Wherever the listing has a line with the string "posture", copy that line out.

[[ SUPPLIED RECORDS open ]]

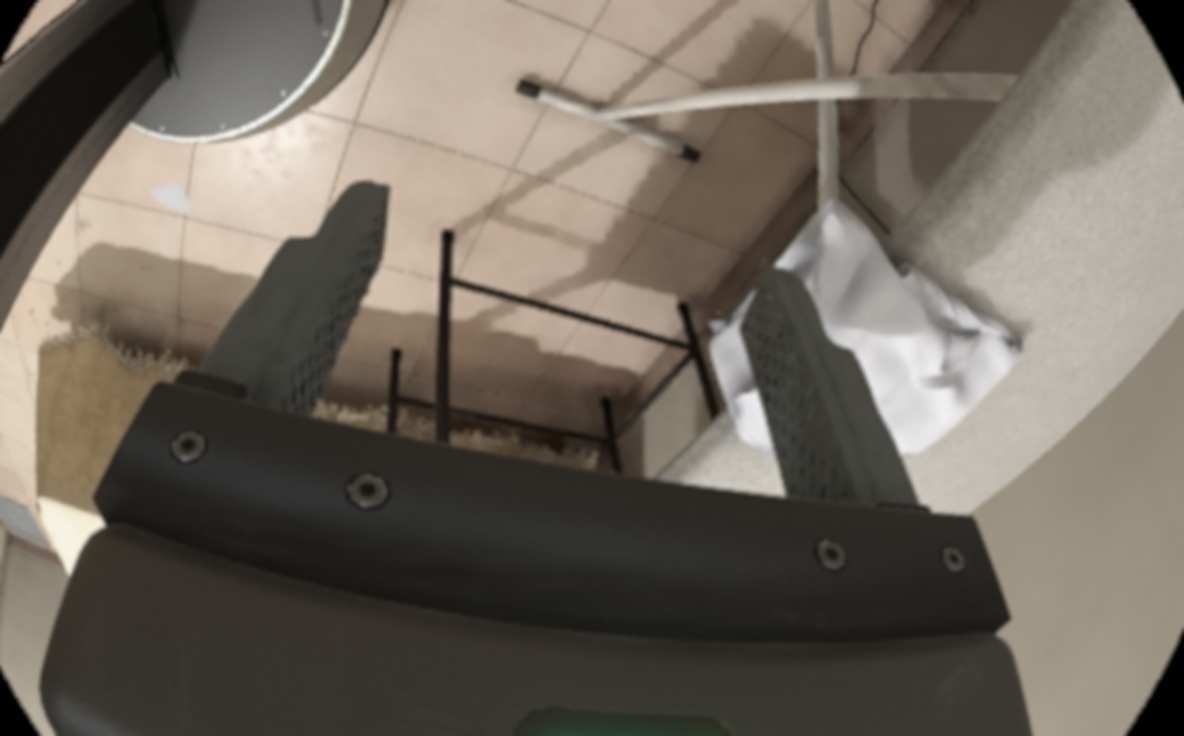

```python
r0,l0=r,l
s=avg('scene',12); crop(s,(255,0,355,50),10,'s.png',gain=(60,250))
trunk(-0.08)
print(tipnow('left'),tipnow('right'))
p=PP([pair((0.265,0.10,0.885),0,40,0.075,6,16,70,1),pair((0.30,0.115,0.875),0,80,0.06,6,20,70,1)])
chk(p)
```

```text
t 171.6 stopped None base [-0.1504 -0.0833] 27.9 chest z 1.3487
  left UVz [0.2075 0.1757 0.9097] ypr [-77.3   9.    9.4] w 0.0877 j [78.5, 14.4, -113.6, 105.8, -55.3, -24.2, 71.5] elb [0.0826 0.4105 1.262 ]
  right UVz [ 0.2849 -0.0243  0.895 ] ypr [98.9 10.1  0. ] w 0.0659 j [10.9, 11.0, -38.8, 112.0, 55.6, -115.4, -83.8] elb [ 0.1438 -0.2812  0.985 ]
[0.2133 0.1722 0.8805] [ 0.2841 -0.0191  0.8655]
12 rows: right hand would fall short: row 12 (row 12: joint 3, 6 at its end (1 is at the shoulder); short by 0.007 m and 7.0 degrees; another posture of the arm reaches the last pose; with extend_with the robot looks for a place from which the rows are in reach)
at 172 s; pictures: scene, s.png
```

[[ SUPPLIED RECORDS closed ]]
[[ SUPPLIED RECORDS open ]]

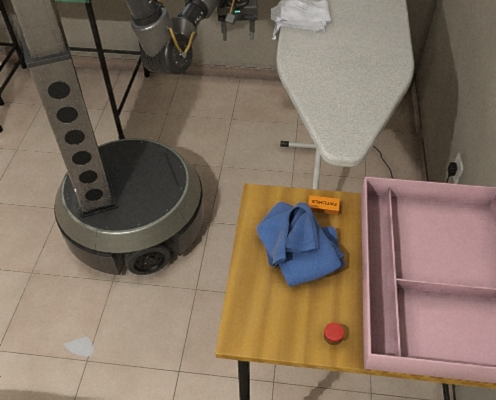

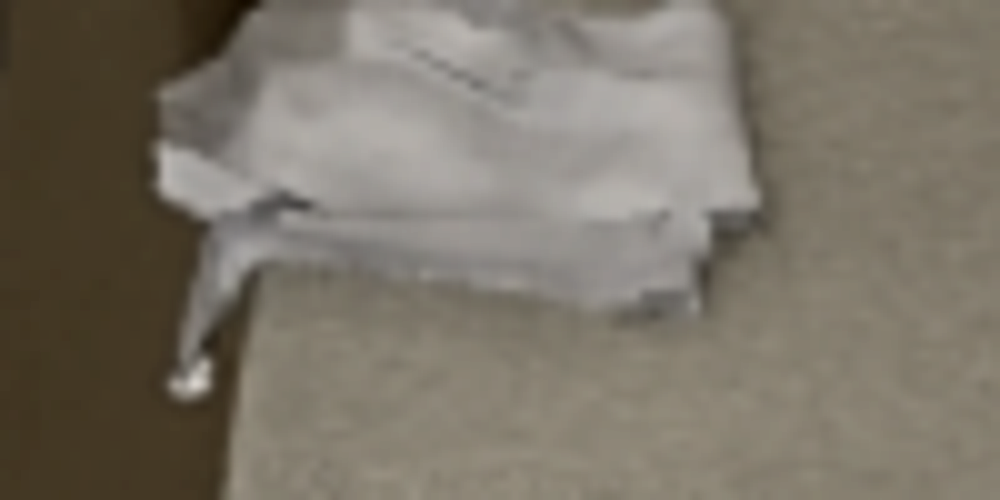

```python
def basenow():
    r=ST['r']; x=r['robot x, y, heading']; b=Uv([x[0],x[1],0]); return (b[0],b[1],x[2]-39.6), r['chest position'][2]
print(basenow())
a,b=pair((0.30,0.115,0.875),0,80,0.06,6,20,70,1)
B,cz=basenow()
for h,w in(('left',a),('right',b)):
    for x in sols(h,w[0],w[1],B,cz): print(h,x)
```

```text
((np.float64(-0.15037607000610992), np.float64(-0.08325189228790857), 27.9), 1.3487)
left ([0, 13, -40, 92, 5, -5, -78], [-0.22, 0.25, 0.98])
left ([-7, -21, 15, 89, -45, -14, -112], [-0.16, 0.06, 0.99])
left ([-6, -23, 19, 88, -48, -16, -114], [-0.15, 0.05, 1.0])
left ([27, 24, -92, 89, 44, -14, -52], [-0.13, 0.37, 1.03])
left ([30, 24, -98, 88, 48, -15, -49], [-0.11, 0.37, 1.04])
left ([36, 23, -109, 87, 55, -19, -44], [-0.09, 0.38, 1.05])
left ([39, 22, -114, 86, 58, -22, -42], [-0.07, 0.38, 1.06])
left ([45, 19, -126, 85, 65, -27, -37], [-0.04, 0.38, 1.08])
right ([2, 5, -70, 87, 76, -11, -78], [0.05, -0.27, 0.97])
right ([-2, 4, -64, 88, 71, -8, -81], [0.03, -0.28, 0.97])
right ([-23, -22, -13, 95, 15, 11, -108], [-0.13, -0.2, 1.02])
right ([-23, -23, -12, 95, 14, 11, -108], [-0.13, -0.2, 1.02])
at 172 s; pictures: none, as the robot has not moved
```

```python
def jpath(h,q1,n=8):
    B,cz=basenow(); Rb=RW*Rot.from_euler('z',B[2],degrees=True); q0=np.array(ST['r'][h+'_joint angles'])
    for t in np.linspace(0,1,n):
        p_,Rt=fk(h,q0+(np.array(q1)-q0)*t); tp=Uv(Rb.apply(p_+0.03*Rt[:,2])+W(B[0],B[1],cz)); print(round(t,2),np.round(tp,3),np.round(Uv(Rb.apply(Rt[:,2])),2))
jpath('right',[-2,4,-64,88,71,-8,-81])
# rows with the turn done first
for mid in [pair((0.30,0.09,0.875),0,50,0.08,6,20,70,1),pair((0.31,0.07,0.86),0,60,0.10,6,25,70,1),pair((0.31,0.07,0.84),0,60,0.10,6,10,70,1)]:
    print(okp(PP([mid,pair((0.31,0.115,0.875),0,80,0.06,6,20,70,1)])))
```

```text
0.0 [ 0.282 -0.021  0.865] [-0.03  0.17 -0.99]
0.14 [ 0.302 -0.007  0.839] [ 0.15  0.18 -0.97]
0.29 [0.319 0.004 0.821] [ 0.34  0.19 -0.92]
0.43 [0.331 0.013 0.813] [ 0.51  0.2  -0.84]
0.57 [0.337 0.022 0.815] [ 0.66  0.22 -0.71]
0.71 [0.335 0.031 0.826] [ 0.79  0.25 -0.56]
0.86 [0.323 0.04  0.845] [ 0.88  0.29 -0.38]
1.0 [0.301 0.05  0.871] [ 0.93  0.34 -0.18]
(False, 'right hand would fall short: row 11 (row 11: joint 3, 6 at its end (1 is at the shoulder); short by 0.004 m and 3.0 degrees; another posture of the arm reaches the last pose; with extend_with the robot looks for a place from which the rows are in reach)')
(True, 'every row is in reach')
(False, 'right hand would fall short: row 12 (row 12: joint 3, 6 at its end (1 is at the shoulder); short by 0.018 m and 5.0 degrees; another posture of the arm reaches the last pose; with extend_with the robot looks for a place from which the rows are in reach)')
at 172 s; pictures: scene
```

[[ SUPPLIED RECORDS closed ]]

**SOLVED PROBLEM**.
12 rows: right hand would fall short: row 12 (row 12: joint 3, 6 at its end (1 is at the shoulder); short by 0.007 m and 7.0 degrees; another posture of the arm reaches the last pose; with extend_with the robot looks for a place from which the rows are in reach)
(False, 'right hand would fall short: row 11 (row 11: joint 3, 6 at its end (1 is at the shoulder); short by 0.004 m and 3.0 degrees; another posture of the arm reaches the last pose; with extend_with the robot looks for a place from which the rows are in reach)')
(False, 'right hand would fall short: row 12 (row 12: joint 3, 6 at its end (1 is at the shoulder); short by 0.018 m and 5.0 degrees; another posture of the arm reaches the last pose; with extend_with the robot looks for a place from which the rows are in reach)')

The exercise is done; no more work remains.